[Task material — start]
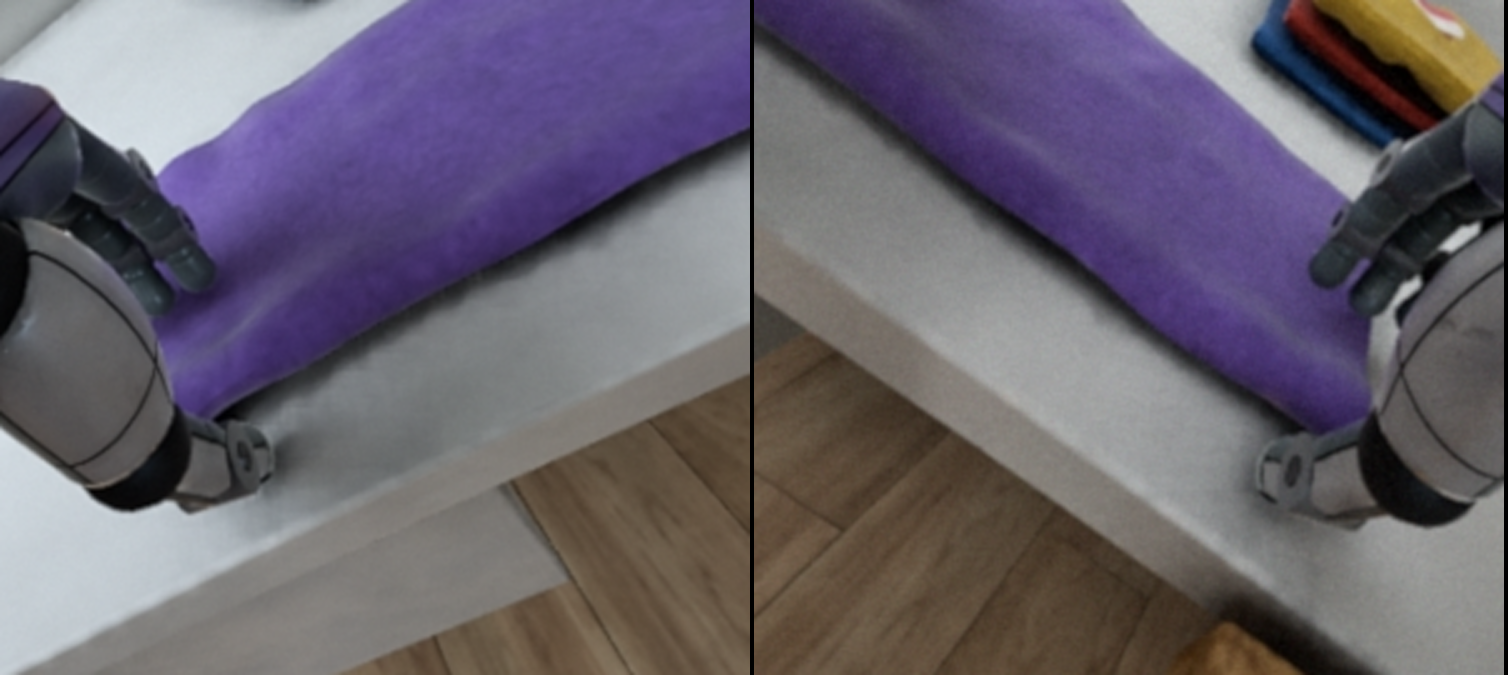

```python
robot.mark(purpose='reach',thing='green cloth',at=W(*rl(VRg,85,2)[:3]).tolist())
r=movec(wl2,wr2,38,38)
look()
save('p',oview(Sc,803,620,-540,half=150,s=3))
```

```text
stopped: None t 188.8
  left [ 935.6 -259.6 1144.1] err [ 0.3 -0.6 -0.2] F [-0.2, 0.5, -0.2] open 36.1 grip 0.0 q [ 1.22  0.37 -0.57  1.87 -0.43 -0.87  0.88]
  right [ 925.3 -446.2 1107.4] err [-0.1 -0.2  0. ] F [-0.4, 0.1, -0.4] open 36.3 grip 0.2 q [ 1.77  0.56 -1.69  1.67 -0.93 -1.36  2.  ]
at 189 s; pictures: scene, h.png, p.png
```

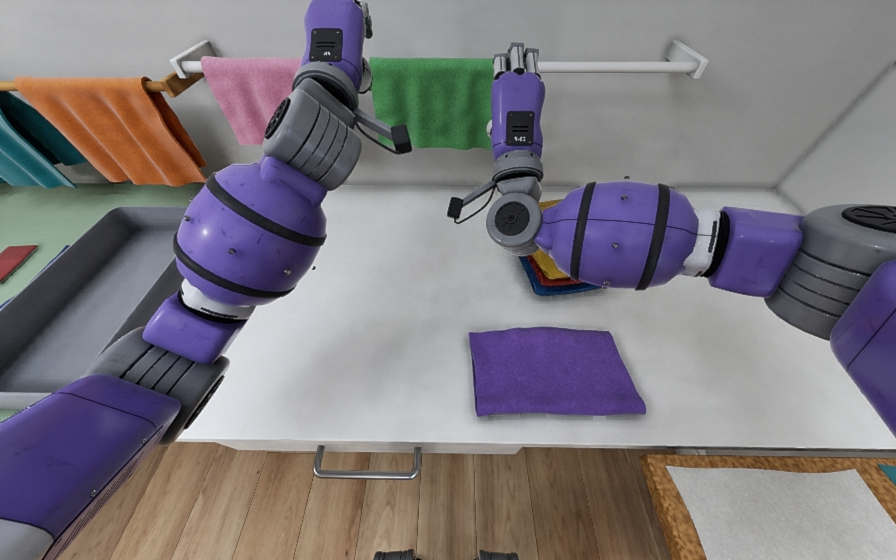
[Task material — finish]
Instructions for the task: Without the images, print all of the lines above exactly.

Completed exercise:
```python
robot.mark(purpose='reach',thing='green cloth',at=W(*rl(VRg,85,2)[:3]).tolist())
r=movec(wl2,wr2,38,38)
look()
save('p',oview(Sc,803,620,-540,half=150,s=3))
```

```text
stopped: None t 188.8
  left [ 935.6 -259.6 1144.1] err [ 0.3 -0.6 -0.2] F [-0.2, 0.5, -0.2] open 36.1 grip 0.0 q [ 1.22  0.37 -0.57  1.87 -0.43 -0.87  0.88]
  right [ 925.3 -446.2 1107.4] err [-0.1 -0.2  0. ] F [-0.4, 0.1, -0.4] open 36.3 grip 0.2 q [ 1.77  0.56 -1.69  1.67 -0.93 -1.36  2.  ]
at 189 s; pictures: scene, h.png, p.png
```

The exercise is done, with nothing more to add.